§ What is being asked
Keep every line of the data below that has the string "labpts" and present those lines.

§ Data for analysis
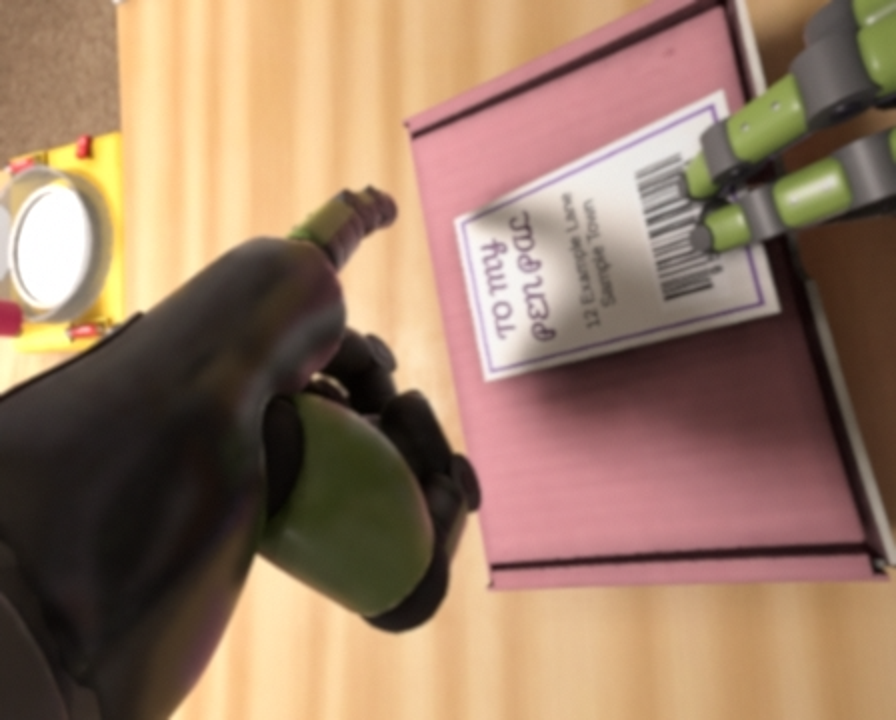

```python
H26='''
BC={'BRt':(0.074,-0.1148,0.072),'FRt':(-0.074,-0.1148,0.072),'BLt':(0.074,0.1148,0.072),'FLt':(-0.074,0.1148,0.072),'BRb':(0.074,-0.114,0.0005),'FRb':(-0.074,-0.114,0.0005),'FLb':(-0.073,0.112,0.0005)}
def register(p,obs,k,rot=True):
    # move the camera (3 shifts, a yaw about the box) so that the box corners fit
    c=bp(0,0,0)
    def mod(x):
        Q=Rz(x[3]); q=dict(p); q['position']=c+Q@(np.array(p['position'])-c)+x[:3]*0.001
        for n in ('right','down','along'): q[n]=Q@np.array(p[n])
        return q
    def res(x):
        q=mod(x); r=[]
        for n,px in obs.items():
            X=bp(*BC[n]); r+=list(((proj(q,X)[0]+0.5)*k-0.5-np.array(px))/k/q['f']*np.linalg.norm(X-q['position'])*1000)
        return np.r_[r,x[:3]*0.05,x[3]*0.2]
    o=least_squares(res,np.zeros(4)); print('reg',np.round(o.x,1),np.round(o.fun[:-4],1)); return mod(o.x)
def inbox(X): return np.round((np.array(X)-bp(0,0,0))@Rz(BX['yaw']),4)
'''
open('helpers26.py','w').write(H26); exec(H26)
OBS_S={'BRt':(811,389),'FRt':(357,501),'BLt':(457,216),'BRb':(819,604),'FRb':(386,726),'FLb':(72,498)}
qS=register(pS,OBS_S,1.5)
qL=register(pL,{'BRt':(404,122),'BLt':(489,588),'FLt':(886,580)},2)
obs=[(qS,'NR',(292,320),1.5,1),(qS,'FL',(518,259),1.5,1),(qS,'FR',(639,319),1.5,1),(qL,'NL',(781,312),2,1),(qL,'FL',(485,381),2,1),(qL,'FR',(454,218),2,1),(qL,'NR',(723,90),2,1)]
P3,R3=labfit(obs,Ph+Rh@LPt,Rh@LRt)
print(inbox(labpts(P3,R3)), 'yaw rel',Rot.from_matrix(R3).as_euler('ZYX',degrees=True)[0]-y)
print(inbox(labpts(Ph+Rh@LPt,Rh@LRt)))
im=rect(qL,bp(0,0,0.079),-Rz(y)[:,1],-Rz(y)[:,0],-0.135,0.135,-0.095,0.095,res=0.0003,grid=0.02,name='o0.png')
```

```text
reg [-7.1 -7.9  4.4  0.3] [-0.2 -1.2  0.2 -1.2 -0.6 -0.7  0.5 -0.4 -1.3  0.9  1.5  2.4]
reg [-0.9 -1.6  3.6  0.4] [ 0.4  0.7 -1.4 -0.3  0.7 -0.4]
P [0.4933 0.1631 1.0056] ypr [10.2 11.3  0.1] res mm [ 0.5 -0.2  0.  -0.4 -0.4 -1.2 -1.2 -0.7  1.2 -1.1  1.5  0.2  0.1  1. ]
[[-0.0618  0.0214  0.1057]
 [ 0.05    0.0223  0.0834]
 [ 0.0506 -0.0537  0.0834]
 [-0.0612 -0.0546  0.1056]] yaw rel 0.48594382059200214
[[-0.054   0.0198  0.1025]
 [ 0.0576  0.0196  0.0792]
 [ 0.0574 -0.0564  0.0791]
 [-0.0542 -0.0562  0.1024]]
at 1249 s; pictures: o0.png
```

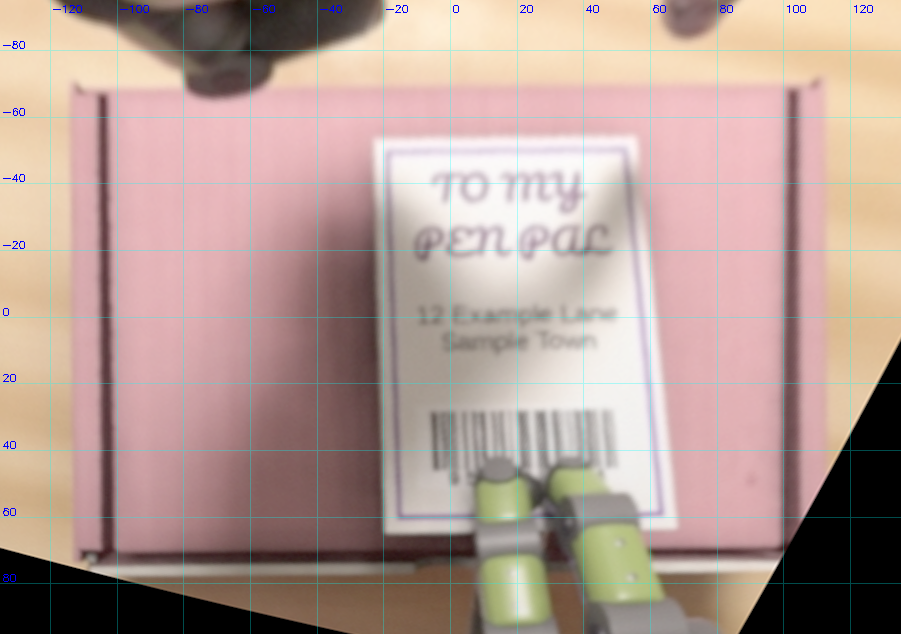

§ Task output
print(inbox(labpts(P3,R3)), 'yaw rel',Rot.from_matrix(R3).as_euler('ZYX',degrees=True)[0]-y)
print(inbox(labpts(Ph+Rh@LPt,Rh@LRt)))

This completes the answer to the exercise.